やっぱりそんなあり得ないこと信じて貰えないのかと思いながら、

『はい。』
と答える。

『実はね、家に帰りたいという忍葉君の思いを聞いた狛犬がね、忍葉君を迎えに行って、
そこの三枝夫妻の自宅へ連れて行ったんだよ。』

『えっ‼︎どういうこと?』

その時、忍葉の足元で何かが動く気配がして驚いて、見ると、
パンッと何かが飛び上がった。

そして、神蛇先生の隣にトンっと音を立て降りた。

驚きつつ、なんだろうと目を凝らして見ている忍葉の前にみるみる大きくなった何かが姿を現した。

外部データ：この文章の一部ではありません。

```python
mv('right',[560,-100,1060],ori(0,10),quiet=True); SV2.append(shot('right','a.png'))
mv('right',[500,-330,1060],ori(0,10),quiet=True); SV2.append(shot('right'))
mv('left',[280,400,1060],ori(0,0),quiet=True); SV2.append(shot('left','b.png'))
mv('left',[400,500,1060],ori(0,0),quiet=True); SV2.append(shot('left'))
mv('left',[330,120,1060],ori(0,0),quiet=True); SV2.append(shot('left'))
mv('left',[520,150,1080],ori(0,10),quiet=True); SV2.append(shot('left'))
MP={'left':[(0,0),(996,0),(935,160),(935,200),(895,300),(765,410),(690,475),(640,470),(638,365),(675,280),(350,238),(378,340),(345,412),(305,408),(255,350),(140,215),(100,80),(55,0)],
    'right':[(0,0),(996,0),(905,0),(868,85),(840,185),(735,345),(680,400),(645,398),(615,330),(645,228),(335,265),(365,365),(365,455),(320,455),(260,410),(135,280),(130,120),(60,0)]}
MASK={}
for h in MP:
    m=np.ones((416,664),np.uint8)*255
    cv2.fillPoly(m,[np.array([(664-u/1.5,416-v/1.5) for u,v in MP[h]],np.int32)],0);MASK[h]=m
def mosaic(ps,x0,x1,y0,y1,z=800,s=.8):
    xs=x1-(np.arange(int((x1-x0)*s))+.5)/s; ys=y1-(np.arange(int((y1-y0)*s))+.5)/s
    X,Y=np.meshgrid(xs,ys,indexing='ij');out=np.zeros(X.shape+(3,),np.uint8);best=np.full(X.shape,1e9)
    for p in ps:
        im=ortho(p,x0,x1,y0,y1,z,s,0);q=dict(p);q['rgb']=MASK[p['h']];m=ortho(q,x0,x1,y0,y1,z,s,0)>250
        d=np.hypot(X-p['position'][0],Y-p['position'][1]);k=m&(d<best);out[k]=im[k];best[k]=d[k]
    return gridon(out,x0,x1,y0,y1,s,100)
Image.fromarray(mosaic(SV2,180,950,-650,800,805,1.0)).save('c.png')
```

現れたのは、長いクリクリのくせっ毛に覆われた獅子のような顔の大きな狛犬だった。

『あっ、窓から入って来た大きくて毛むくじゃらの…』

『忍葉君の父親のご両親の家の近くの神社の狛犬様だよ。』

『お父さんの両親?何でそんな所の狛犬が…』

忍葉は、父方にも祖父母がいることは、知っていたが、会ったことは無かった。
どういうことかわからない忍葉は、混乱して言葉に詰まった。

『家に帰りたいと声が聞こえたから、てっきり、わしを思い出したと思っておった。
そうか、花姫は、わしを思い出しては、おらんのか。』
そう言って、狛犬は、ガッカリしたように項垂れた。

突然、話し出した狛犬に驚いた忍葉は、
一拍遅れて、

『思い出すってどう言うこと?』
と呟くように言った。

事情がわからない美月と櫻葉は、心配そうに成り行きを見守っている。

ポチの話を聞いて、自分たちのことを覚えていると思っていた三枝夫妻は、
忍派の様子から、忍葉が、幼い頃のことを覚えていないようだとわかり、落胆しつつも、これ以上、混乱させては可哀想だと話しかけることを躊躇っていた。